I kicked this mostly because it’s, like, space food!
That and about half of my breakfasts/lunches will suddenly exist and be nutritionally complete. The rest of the time I’ll have the usual english muffin, or bring a salad and some other things that were purchased/prepared ahead of time.
It’ll be like going to my favorite smoothie joint whenever I want, without driving 40 minutes and under half the price. (I wish substantial smoothies were as profitable as fruit juice, sugars and marketing.)
I have been waiting for a product like this for decades.
I remember telling a friend of mine in college that I “hated food” and he was flabbergasted: to him food was flavor and the endorphin rush of consuming, to me it was money and time and maybe even effort (for certain sloppy foods.) If we didn’t have to eat then we would not only save money but lots and lots of time.
Now all I need is a safe way to conquer sleep and I will be free to write the Great American Novel. (but not before.)
Did you read the actual article? He’s not using it as a complete substitute. He just eats about 90% of his meals that way.

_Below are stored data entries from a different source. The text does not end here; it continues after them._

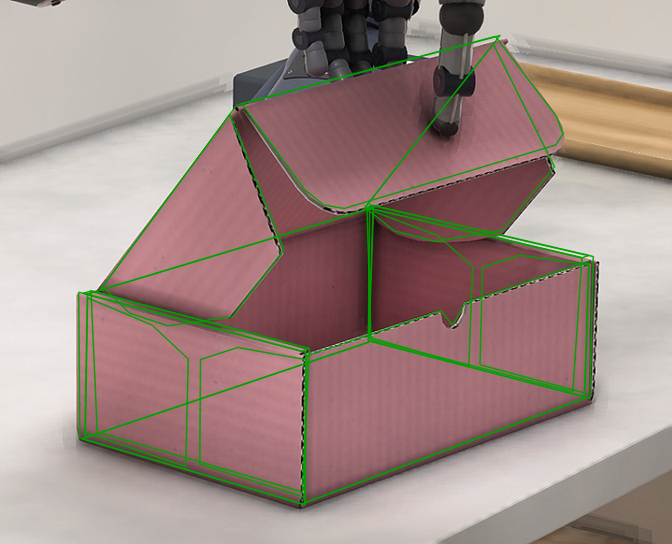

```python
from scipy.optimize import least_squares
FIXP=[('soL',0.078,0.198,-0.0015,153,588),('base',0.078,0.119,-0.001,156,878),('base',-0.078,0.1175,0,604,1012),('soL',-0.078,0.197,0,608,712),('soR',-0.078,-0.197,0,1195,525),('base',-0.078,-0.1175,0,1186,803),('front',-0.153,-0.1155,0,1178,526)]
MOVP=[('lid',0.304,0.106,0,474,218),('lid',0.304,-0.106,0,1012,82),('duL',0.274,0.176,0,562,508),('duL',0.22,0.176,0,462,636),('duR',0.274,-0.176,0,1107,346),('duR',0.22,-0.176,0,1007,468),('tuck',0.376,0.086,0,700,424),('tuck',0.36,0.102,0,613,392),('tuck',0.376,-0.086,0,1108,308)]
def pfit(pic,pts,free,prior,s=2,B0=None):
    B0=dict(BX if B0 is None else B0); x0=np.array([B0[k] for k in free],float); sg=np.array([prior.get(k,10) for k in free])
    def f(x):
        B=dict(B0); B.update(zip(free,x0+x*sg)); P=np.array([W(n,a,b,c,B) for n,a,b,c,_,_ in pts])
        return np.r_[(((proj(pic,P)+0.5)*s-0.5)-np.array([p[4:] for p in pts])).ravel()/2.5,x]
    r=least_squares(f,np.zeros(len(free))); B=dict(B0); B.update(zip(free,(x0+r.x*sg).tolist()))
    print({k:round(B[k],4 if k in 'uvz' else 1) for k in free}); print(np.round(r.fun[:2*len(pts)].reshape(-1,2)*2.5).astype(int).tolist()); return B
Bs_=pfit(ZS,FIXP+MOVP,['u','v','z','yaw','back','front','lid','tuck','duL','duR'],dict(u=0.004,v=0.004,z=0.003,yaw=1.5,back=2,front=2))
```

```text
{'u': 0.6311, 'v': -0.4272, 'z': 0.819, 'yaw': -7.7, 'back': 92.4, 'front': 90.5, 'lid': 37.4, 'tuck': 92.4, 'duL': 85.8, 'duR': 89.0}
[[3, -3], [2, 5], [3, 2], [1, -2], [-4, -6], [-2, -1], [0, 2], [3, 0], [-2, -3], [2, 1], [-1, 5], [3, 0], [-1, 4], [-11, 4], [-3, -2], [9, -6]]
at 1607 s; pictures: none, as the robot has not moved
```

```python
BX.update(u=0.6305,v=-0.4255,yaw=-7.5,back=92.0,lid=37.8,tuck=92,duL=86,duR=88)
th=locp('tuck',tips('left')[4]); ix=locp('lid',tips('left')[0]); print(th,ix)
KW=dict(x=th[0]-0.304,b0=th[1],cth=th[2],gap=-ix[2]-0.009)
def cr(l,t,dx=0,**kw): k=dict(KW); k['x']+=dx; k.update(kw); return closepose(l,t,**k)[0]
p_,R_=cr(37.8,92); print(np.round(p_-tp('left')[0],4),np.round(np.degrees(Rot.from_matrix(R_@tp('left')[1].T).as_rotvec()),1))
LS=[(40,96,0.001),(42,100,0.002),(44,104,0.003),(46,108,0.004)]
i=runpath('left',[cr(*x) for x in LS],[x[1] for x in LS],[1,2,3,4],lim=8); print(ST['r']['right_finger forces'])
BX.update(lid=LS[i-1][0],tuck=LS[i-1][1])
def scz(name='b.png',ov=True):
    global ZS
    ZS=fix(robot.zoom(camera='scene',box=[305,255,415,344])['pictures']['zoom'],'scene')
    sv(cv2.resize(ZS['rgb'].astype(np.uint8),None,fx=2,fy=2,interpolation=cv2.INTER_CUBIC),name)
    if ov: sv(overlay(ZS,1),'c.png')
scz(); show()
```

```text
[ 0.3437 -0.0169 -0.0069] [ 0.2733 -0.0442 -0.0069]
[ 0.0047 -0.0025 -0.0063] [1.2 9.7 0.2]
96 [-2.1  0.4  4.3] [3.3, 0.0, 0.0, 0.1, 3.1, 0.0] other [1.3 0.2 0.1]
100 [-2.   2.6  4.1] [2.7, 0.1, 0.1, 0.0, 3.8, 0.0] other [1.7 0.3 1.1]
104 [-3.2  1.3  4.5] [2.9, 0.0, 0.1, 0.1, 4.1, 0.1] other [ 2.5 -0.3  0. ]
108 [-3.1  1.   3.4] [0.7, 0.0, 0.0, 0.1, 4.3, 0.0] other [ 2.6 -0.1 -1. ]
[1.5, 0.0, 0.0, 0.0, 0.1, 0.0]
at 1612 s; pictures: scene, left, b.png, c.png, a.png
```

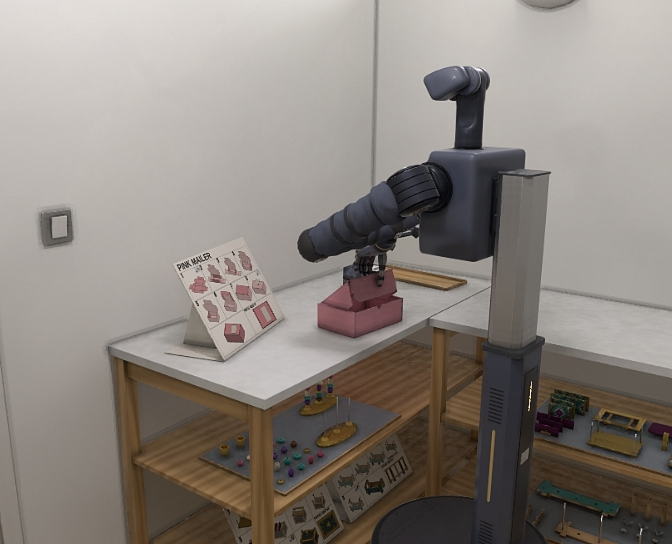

And that’s really what it’s meant to be used for. Not to replace those really tasty steak dinners that you go out and pay big bucks for, or those times you and your friends go down to the burger joint to have lunch together, or any other meal that actually means something, but rather to replace all those times you open your pantry or freezer and grab the first random cheap and crappy thing you see—or, worse, go down to the fast food place up the street and buy something cheap and unhealthful—because you’ve got to eat something.
Indeed, I know my palate has revolted from time to time at the prospect of yet another frozen pizza or microwave tin of Dinty Moore stew. Soylent, on the other hand, sounds like it would be bland enough that you wouldn’t get sick of it as easily, and cheap enough to give those microwave pizzas a run for their money.